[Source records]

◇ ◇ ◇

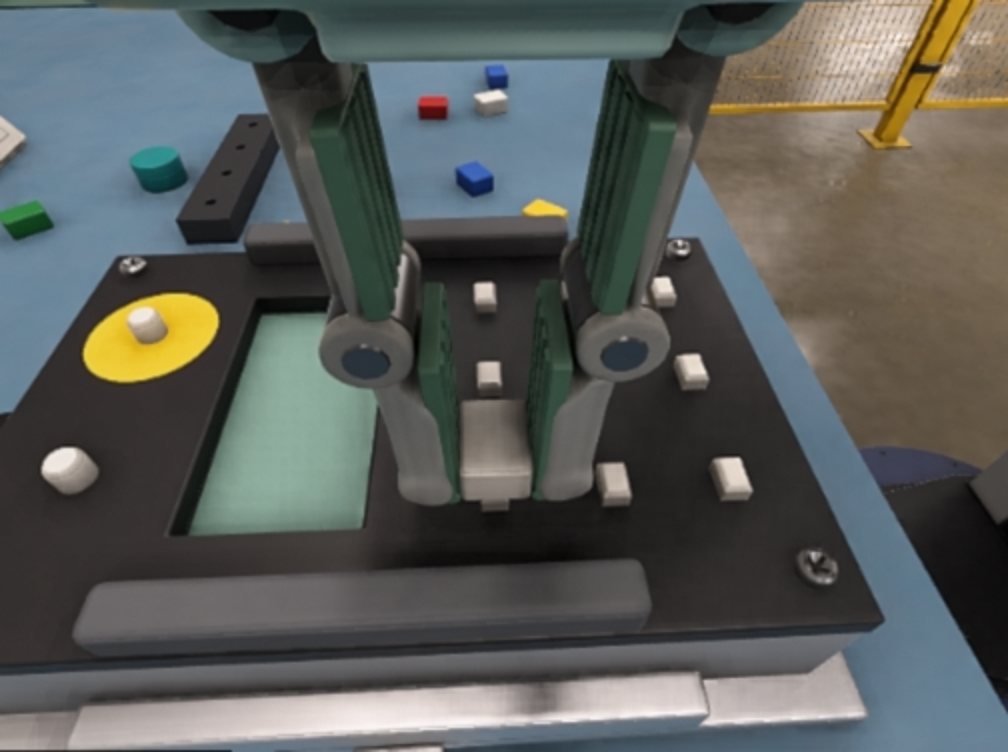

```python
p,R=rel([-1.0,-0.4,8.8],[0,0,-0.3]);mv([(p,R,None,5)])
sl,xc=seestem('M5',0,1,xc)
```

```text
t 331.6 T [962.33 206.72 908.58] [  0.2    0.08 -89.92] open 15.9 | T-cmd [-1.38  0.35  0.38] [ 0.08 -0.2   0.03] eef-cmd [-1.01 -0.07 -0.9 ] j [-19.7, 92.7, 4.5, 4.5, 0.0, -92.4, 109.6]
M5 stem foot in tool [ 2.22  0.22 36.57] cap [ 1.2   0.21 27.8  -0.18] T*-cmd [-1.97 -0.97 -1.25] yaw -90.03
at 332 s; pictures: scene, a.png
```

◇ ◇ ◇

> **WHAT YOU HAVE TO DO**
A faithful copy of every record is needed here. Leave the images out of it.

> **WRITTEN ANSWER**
```python
p,R=rel([-1.0,-0.4,8.8],[0,0,-0.3]);mv([(p,R,None,5)])
sl,xc=seestem('M5',0,1,xc)
```

```text
t 331.6 T [962.33 206.72 908.58] [  0.2    0.08 -89.92] open 15.9 | T-cmd [-1.38  0.35  0.38] [ 0.08 -0.2   0.03] eef-cmd [-1.01 -0.07 -0.9 ] j [-19.7, 92.7, 4.5, 4.5, 0.0, -92.4, 109.6]
M5 stem foot in tool [ 2.22  0.22 36.57] cap [ 1.2   0.21 27.8  -0.18] T*-cmd [-1.97 -0.97 -1.25] yaw -90.03
at 332 s; pictures: scene, a.png
```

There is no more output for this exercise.